If you’ve ever wondered how one scripts an audiobook adaption, writer Sidney Williams provides an inside peek:

Step one is adapting expository material to dialog. “Look there’s a green streak in the sky. It’s going down behind those hills.”

To punctuate that you need an appropriate sound effect, not unlike those Thwapps I was talking about earlier.

SFX: MARTIAN CRAFT CRASHING INTO GRAVEL.

I approached the adaptation of H.G. Wells War of the Worlds, now available at Audible.com and on iTunes, the way I approached comics.
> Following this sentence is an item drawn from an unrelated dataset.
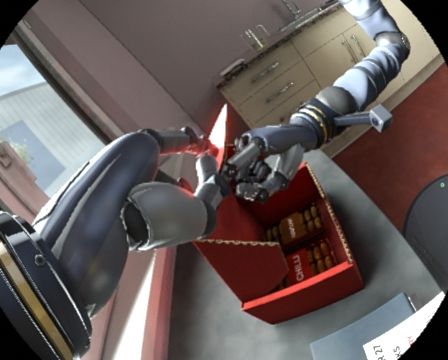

Tell the story - don’t worry where the word balloons go.

Or in audio terms, write the sound effects needed, let the sound artists worry about the rest.

This specific comics technique is the Marvel style, which is built upon a writer-and-artist collaborative effort at plotting. Contrast that with the DC style, which relies upon a more traditional writer-first, artist-second storyline development. Check out a side-by-side comparison of the two methods.

The issue of who should be the driving force in a collaborative work — not only comics, but music, movies, etc. — is an oft-revisited tug-of-war. In film, a writer often resigns him/herself to punching out the script, then watching as it gets butchered tweaked by director, actor, etc. That’s a linear, almost assembly-line approach. In other mediums, the evolution comes more gradually. A constant struggle, even when relatively friendly.